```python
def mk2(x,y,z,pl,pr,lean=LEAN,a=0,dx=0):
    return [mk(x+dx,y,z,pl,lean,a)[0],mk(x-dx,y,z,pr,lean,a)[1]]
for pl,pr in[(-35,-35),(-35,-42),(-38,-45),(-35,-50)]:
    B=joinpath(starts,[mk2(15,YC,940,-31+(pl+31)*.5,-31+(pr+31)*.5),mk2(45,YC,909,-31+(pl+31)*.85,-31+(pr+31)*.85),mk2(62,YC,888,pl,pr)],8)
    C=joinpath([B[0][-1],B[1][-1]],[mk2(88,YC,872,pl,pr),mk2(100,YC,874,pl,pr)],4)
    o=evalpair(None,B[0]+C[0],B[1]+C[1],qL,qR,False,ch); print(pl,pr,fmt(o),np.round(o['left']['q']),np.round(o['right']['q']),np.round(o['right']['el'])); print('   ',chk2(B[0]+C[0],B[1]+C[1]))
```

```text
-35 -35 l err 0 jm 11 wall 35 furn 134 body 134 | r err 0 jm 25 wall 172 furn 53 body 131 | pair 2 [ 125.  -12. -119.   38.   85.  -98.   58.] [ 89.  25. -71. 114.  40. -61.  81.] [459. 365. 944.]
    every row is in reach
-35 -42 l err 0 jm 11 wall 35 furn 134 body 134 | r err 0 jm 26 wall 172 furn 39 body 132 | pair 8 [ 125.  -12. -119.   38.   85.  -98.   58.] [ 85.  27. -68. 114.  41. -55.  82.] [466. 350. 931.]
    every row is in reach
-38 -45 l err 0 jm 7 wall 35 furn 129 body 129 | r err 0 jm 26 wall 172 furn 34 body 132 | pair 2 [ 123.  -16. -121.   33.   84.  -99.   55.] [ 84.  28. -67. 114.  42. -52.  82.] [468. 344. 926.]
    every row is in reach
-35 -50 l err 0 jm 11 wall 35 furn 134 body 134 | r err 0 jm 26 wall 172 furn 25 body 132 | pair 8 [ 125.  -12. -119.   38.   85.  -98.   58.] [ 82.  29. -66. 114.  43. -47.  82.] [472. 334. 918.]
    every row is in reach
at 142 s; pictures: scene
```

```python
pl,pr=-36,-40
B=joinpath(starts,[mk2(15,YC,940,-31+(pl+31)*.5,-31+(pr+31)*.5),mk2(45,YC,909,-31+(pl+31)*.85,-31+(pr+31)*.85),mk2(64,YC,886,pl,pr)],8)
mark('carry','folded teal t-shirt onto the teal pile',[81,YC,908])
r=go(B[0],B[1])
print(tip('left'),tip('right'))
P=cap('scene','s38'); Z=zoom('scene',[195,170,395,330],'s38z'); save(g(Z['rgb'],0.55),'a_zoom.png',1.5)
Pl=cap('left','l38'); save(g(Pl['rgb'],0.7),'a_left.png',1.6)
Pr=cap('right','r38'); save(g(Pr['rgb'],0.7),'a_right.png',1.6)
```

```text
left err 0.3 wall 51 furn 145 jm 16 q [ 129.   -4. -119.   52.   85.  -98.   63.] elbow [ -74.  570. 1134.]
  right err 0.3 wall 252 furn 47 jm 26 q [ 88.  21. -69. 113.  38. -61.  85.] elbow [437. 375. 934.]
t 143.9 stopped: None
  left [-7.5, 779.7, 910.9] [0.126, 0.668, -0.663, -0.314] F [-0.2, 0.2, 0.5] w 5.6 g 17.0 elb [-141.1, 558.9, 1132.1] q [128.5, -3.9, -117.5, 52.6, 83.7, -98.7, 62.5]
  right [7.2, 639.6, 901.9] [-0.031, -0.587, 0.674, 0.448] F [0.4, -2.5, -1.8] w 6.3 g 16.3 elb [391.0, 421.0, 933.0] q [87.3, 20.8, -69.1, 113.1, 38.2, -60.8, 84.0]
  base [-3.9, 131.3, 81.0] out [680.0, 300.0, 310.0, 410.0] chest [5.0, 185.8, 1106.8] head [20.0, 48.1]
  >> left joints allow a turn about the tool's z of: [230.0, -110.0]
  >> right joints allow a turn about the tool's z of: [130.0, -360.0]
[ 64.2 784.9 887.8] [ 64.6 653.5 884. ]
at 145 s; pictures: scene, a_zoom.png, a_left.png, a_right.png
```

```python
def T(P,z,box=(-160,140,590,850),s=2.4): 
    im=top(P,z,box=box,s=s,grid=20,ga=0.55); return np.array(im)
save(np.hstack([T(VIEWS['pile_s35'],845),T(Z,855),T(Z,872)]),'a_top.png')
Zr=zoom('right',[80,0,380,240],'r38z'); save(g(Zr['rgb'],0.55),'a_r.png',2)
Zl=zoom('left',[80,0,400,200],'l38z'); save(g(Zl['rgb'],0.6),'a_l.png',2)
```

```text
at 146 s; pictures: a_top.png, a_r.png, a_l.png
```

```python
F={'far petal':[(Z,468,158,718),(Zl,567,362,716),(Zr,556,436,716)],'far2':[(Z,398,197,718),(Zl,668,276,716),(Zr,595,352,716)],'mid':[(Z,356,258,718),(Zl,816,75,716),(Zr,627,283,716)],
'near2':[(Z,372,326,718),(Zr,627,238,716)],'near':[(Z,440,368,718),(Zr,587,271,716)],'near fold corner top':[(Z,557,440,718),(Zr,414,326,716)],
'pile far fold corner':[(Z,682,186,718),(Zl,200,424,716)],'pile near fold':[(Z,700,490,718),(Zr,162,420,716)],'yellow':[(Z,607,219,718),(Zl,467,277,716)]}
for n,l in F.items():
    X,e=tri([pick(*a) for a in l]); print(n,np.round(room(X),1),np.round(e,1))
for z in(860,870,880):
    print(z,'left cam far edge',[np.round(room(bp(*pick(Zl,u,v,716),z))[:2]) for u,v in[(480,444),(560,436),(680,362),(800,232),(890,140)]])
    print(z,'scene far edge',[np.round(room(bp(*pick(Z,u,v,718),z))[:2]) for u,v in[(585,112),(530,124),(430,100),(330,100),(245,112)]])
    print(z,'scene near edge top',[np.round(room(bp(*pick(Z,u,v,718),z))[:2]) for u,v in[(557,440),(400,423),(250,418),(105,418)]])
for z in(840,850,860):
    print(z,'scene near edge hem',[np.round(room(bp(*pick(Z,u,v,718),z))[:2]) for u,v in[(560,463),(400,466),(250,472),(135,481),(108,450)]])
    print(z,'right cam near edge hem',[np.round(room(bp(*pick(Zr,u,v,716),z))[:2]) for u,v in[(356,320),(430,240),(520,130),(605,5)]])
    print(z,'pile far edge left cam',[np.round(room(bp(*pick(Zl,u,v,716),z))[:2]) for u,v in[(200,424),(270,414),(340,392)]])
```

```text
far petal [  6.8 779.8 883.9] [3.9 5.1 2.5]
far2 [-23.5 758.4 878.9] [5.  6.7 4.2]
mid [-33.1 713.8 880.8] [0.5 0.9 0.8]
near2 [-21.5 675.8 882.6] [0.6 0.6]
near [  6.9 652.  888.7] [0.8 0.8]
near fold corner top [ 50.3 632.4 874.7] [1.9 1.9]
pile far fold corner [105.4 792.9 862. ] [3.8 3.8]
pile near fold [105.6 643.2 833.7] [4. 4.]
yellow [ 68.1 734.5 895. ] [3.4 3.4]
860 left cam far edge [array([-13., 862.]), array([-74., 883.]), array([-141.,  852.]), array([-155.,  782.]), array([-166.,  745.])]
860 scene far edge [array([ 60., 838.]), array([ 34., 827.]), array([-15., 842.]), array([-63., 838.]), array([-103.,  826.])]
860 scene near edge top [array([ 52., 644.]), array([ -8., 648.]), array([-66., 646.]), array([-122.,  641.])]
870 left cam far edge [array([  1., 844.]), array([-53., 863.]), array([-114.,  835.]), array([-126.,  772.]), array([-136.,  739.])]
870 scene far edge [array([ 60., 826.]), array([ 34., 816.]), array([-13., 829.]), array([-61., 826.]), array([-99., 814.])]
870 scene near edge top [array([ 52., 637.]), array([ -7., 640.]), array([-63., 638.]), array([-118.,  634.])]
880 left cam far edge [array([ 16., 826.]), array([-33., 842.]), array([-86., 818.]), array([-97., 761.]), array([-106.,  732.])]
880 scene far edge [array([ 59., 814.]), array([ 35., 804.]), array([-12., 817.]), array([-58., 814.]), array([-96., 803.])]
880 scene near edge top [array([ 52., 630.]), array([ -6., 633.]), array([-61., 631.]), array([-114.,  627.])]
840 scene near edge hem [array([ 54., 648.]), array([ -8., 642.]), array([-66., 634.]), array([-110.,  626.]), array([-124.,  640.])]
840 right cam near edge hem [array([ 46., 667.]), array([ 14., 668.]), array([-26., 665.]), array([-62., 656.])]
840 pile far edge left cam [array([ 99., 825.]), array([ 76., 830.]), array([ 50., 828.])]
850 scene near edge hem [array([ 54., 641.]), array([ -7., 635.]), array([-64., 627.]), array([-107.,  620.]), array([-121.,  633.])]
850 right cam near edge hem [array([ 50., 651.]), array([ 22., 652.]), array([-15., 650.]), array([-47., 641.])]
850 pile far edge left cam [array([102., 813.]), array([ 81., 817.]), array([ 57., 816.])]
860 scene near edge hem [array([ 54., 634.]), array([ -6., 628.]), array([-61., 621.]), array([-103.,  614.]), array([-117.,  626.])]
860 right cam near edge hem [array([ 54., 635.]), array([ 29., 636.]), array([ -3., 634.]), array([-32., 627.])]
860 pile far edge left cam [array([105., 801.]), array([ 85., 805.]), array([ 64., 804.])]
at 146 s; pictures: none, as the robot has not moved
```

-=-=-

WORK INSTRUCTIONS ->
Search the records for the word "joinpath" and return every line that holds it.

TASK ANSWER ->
    B=joinpath(starts,[mk2(15,YC,940,-31+(pl+31)*.5,-31+(pr+31)*.5),mk2(45,YC,909,-31+(pl+31)*.85,-31+(pr+31)*.85),mk2(62,YC,888,pl,pr)],8)
    C=joinpath([B[0][-1],B[1][-1]],[mk2(88,YC,872,pl,pr),mk2(100,YC,874,pl,pr)],4)
B=joinpath(starts,[mk2(15,YC,940,-31+(pl+31)*.5,-31+(pr+31)*.5),mk2(45,YC,909,-31+(pl+31)*.85,-31+(pr+31)*.85),mk2(64,YC,886,pl,pr)],8)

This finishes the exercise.